Сэр Доминик пожал Кону руку и сказал:

— Мне нужно сказать тебе два слова. Я оставил моего коня, Дика, в стойле; может быть, он понадобится мне еще до зари, а может, никогда не понадобится.

С этими словами он вошел в кухню, пододвинул табурет и, сел у огня.

— Сядь передо мной, Коннор, и послушай мой рассказ. Скажи, не бойся, все, что думаешь.

Сэр Доминик неотрывно глядел в огонь, вытянув к теплу руки. Ясно было, что он очень устал.

— А чего мне бояться, мастер Доминик? — ответил мой дед. — Вы хозяин хороший, как и ваш отец, упокой, Господи, его душу, хоть и сорвиголова был, как и все Сарсфилды из Данорана, не в пример вам.

— Со мной все кончено, Кон.

— Типун вам на язык! — воскликнул дворецкий.

— Поздно молиться за меня, — ответил сэр Доминик. — Я потратил все до последней гинеи; очередь за поместьем. Придется его продать. Зачем я приехал, сам не знаю. Бросить последний взгляд вокруг и исчезнуть во тьме.

Сэр Доминик наказал деду в случае его смерти передать дубовую шкатулку, что хранится в чулане возле его комнаты, кузине Пэт Сарсфиду из Дублина, а шпагу и пистолеты отослать деду, что живет в Огриме, и еще много таких мелочей.

И сказал он:

— Говорят, Кон, если дьявол ночью даст тебе денег, то наутро в кошельке найдешь лишь гальку, шелуху да ореховые скорлупки. Будь я уверен, что он играет по-честному, я бы с ним нынче поторговался.

— Упаси вас Боже! — испуганно воскликнул дед и перекрестился.

— А еще говорят, по стране бродят вербовщики, что набирают солдат для французского короля. Если я наткнусь на одного из них, отказываться не стану. Давно ли мы с капитаном Уоллером дрались на дуэли в Ньюкасле?

— Шесть лет тому, мастер Доминик. Вы ему с первого выстрела бедро перебили.

— Верно, Кон, — сказал сэр Доминик. — Лучше бы он вместо того прострелил мне сердце. У тебя есть виски?

Дед открыл буфет. Хозяин плеснул в чашу немного виски и осушил одним глотком.

— Пойду взгляну на лошадей. — Сэр Доминик встал и накинул плащ. Глаза его горели безумным огнем. Ясно было, что он замыслил недоброе.

— Погодите, я сам сбегаю в конюшню и присмотрю за лошадьми, — предложил дед.

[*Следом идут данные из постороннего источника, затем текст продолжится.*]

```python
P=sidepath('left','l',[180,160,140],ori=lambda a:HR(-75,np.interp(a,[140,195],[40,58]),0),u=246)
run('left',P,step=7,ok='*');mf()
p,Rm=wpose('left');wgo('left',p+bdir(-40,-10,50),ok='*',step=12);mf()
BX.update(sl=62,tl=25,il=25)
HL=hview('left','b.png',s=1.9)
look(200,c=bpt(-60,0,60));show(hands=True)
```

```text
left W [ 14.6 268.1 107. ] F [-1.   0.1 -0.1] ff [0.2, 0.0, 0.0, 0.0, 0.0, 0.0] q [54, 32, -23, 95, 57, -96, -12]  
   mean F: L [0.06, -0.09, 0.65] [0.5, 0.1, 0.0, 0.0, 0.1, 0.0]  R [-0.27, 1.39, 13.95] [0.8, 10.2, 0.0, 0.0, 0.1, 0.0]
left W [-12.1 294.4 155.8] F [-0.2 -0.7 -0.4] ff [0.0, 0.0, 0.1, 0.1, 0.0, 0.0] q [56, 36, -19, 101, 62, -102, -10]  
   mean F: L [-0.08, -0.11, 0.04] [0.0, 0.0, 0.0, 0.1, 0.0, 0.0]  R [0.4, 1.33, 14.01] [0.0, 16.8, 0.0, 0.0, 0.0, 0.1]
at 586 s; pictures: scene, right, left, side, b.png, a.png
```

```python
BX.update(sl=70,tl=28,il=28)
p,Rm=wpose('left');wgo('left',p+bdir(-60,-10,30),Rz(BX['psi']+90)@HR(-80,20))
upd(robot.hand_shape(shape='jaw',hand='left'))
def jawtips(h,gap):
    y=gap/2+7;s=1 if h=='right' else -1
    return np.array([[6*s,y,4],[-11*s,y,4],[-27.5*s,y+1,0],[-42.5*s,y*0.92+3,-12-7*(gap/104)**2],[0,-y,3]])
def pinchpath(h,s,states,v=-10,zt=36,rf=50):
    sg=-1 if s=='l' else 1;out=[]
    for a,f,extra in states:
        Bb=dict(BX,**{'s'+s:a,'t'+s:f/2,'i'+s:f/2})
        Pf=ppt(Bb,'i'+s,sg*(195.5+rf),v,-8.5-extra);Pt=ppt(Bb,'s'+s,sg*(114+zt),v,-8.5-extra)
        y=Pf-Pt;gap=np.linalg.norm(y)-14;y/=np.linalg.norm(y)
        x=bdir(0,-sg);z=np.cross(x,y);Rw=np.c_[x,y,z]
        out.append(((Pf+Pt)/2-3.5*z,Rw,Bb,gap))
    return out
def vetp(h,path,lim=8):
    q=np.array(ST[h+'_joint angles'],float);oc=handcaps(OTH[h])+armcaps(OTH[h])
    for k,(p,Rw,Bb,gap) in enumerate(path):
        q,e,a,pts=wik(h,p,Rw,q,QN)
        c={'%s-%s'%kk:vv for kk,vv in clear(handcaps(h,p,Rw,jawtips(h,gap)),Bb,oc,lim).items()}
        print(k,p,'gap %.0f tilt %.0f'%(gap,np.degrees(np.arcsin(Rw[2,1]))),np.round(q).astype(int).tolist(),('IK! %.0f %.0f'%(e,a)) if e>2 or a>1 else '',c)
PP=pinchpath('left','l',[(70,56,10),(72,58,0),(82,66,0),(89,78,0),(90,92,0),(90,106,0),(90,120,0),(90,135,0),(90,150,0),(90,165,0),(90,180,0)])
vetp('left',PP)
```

- Я не в конюшню иду, — ответил сэр Доминик. — Ладно уж, скажу, раз ты сам догадался. Пойду в охотничий заповедник. Если вернусь, через час мы с тобой увидимся. Не вздумай идти за мной следом, не то пристрелю, и на том наша дружба кончится.

Он пошел по этому самому коридору, повернул ключ в боковой двери и вышел. Ночь была лунная, холодный ветер пронизывал до костей. Дед посмотрел, как он направляется к ограде заповедника, и с тяжелым сердцем запер дверь.

Добравшись до самой глуши дремучего леса, сэр Доминик остановился и задумался о том, что делать дальше, потому что выбежал из дома, не придя ни к какому определенному решению. Виски лишь придало ему храбрости, но отнюдь не освежило голову.

Несчастный не чувствовал ледяного дыхания ветра, не боялся смерти, не думал ни о чем, кроме одного: он покрыл позором свой старинный род.